1 bunch rainbow chard, freshly washed, ribs and leaves separated
1 Tbs butter
2 carrots, finely chopped
1 small onion (~1.5" diameter), finely chopped
~1 Tbs brown sugar (I used demerara)
1/2 lb bulk sausage
2 roasted sweet peppers (rec: cubanelles or banana peppers) coarsely chopped
garlic salt to taste
1/3 c heavy cream
1/4 c grated parmesan

(1) Finely chop a small handful of chard midribs; discard remainder. Coarsely chop chard leaves.

(2) Heat butter in skillet. Add chopped chard stems, carrots, onion, and brown sugar. Saute until lightly caramelized and tender.

(3) Add sausage to skillet and break up. When crumbled, stir in chard leaves. Cover skillet and cook on medium low until wilted (~10 min.).

(4) Stir in garlic salt, roasted peppers, and cream. Cover skillet and cook on medium low until cream is completely absorbed, peppers and carrots are barely distinguishable, and chard is reduced to a mushy tenderness (~15-20 min.) Stir in parmesan and serve.

Nutritional value: can't be much left by the time I'm done with it. Still, probably contains a week's worth of stringy fiber.

I roasted enough peppers for two chile-based soups, and I still have heaps of the stuff left over. Every salad is topped with peppers. Every sandwich contains peppers. When I make eggs, I stir in or top with peppers. What do I do with all these peppers? The answer is I don't know.

Here, at least, is one recipe that made a tiny, tiny, barely perceptible dent in the mountain: Cheddar and Roasted Pepper Soup. Note that I endorse all of the recommendations make by reviewers in terms of cranking up the flavor.

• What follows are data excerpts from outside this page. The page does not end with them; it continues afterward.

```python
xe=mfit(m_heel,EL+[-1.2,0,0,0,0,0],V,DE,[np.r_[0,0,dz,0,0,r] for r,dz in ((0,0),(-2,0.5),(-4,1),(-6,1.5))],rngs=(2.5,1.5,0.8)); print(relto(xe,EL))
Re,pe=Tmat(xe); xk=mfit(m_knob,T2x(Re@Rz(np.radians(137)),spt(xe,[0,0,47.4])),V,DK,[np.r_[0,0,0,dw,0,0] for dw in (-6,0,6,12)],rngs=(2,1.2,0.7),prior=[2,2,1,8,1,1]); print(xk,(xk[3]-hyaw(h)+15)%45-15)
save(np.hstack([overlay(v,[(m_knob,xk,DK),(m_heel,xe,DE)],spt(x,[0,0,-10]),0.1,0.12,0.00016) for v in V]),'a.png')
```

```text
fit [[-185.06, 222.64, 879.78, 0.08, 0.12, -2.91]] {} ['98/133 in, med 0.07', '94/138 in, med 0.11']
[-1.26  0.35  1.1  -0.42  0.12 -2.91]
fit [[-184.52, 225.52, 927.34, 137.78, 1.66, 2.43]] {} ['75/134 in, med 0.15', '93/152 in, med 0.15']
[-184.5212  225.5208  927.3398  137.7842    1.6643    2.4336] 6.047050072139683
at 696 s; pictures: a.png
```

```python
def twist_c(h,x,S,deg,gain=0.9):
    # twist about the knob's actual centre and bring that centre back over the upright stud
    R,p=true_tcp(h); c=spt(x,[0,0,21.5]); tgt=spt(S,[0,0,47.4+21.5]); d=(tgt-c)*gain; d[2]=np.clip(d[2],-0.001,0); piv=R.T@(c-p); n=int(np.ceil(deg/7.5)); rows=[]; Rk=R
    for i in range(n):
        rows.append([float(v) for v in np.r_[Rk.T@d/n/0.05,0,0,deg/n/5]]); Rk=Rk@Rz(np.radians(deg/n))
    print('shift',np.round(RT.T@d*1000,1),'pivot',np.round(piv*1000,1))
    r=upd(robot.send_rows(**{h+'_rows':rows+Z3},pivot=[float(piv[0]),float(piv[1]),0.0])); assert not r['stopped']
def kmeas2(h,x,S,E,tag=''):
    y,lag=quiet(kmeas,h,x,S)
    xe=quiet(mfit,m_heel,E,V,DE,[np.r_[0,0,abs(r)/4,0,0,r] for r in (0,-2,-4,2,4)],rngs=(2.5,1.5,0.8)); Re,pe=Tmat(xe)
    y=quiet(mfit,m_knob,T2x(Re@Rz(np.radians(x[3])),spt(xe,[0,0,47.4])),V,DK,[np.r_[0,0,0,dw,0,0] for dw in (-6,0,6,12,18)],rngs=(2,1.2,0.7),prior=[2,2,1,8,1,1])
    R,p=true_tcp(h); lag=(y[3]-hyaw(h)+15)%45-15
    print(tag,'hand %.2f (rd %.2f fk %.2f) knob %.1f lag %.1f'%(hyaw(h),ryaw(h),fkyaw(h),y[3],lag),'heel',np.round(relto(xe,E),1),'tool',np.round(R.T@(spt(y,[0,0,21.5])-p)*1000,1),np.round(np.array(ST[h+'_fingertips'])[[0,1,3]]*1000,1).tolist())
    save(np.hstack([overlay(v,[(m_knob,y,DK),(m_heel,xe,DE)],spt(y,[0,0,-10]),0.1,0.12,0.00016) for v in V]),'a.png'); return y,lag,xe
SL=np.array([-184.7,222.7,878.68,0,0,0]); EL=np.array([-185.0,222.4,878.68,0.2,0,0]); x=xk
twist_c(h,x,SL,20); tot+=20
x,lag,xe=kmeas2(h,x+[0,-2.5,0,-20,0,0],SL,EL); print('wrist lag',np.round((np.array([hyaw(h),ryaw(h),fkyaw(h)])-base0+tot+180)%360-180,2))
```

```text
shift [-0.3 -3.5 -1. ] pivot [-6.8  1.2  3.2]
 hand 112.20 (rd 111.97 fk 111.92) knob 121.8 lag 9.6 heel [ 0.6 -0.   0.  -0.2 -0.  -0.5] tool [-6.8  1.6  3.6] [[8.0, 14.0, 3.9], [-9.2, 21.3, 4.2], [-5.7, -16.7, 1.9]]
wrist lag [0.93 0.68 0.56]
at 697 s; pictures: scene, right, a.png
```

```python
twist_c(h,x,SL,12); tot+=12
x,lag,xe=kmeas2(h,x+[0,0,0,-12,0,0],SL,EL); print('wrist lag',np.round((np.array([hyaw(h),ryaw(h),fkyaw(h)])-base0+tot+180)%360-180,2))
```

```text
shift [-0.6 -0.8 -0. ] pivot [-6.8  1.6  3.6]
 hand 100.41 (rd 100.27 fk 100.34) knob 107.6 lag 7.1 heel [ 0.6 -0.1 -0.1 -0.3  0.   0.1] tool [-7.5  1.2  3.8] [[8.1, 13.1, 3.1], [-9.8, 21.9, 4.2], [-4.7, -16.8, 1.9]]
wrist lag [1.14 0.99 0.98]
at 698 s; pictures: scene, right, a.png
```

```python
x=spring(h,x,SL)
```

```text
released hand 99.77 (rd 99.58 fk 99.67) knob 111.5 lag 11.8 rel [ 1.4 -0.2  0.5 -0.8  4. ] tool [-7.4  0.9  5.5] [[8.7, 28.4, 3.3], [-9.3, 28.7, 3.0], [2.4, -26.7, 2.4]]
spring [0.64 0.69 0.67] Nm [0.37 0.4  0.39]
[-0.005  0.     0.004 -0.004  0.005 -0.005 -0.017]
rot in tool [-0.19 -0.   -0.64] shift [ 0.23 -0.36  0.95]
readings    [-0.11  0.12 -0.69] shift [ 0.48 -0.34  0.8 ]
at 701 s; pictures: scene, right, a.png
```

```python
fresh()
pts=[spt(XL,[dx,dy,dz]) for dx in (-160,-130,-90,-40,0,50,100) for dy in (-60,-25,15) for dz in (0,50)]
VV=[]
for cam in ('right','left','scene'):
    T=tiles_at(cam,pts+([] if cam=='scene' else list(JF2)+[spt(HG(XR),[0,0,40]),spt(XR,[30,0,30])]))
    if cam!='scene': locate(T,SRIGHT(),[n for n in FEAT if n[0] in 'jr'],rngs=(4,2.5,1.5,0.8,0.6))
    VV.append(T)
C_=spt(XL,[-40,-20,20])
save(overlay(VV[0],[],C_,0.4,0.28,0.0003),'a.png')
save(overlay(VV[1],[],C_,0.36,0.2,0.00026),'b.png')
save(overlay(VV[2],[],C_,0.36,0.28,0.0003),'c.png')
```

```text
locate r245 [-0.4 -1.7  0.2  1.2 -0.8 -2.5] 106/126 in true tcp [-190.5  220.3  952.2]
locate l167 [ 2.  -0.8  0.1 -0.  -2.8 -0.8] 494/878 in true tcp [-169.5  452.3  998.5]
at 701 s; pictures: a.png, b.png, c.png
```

What do I do with all these leeks? Wait a minute--what leeks? For some reason, my CSA never gives me leeks. In my opinion, the most useful vegetable there is after onions, potatoes, and lettuce. Perhaps we're out of season? But the chard (which no sane person would use in staple Chez M recipes like bubble-and-squeak or vichyssoise) keeps coming, mocking me, while I look in vain for leeks. Very frustrating.
* Update 16 Oct 09: I was browsing the inventory at Yucca Do when I happened upon this exact same plant. It IS a member of the lily family: Echeandia texensis, the Texas craglily. So now you know.